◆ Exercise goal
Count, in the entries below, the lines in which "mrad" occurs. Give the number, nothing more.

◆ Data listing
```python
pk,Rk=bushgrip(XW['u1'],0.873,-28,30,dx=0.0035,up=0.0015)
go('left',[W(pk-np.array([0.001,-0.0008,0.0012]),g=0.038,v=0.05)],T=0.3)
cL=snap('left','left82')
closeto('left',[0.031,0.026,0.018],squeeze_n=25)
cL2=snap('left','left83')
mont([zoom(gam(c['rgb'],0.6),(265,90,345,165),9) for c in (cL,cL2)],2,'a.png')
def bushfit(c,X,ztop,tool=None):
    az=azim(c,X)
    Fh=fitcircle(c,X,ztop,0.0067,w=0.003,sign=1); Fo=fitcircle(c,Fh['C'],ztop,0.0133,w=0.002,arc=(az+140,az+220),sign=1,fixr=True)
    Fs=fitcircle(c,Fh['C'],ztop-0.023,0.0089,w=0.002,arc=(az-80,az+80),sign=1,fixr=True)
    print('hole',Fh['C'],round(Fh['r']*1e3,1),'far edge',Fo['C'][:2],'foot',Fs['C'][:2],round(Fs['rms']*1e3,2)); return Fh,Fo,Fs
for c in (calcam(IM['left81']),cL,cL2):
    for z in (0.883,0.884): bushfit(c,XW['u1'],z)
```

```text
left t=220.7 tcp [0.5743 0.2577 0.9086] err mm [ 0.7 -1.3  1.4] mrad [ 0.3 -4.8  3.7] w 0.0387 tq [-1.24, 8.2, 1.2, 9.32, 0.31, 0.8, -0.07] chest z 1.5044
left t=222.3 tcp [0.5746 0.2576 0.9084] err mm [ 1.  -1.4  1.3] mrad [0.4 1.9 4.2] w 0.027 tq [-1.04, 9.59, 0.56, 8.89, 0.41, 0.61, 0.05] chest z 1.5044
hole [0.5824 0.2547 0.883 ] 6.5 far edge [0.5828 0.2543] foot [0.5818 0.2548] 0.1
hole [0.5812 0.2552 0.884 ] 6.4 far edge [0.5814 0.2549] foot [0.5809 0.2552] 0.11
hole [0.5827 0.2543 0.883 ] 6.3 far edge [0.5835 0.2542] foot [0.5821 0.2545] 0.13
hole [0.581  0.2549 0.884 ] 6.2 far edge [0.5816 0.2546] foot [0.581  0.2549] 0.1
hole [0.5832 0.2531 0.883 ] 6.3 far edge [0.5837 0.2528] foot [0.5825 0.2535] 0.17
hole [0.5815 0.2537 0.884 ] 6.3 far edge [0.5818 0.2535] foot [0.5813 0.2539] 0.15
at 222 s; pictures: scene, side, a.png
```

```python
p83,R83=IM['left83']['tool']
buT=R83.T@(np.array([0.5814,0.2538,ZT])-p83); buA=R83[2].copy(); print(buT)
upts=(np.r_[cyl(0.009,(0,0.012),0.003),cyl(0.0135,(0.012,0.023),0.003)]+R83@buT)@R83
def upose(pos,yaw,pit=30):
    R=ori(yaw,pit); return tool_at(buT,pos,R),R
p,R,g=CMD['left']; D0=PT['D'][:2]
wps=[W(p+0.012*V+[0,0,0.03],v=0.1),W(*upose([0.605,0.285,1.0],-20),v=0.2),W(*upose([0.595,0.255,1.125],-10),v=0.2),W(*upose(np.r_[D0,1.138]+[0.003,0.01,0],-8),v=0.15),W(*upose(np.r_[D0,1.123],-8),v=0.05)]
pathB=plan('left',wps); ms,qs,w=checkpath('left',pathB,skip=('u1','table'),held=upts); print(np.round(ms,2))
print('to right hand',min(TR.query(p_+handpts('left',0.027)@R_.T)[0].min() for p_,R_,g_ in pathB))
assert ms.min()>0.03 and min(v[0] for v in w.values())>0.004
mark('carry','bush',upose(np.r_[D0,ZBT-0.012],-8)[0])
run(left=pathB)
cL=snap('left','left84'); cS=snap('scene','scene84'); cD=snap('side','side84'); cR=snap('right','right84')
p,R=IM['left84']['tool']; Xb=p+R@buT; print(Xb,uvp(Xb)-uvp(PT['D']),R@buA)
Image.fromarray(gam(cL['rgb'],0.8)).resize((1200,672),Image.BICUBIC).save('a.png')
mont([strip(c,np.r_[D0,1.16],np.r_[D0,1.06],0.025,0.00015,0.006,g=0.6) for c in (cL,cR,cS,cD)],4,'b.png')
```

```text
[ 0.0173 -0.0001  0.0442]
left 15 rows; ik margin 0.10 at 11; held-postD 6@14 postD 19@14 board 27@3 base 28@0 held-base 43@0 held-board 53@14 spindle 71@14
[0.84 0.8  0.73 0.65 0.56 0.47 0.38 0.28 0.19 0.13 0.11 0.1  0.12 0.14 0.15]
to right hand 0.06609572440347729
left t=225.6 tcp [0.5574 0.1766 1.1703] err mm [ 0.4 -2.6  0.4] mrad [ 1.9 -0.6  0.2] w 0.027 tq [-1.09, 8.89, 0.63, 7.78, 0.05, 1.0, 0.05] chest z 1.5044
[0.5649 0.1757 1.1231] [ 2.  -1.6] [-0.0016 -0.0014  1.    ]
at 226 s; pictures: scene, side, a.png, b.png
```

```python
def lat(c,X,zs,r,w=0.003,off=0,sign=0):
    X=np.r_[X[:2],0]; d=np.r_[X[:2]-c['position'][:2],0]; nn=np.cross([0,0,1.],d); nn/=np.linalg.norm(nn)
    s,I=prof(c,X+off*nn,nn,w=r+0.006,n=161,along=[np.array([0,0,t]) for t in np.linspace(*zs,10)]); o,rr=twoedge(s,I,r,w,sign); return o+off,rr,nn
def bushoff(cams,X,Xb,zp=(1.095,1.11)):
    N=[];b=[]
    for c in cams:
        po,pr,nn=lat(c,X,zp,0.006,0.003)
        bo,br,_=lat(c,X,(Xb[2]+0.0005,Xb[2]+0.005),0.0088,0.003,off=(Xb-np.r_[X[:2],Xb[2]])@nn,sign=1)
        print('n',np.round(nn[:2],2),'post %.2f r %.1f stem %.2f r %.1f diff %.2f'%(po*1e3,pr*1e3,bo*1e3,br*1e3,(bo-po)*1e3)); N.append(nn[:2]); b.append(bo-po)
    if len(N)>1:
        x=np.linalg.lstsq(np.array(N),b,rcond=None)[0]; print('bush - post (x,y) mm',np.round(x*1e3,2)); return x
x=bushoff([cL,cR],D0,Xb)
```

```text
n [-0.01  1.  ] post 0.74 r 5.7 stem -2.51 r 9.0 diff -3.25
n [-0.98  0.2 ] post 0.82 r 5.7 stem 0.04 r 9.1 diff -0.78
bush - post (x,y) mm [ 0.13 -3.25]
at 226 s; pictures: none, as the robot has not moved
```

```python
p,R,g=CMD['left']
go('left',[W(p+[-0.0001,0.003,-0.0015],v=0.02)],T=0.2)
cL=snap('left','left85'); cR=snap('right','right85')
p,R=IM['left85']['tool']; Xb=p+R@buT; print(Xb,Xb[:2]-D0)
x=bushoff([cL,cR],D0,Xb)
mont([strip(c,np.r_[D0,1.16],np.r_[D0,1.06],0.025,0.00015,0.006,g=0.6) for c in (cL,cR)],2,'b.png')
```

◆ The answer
3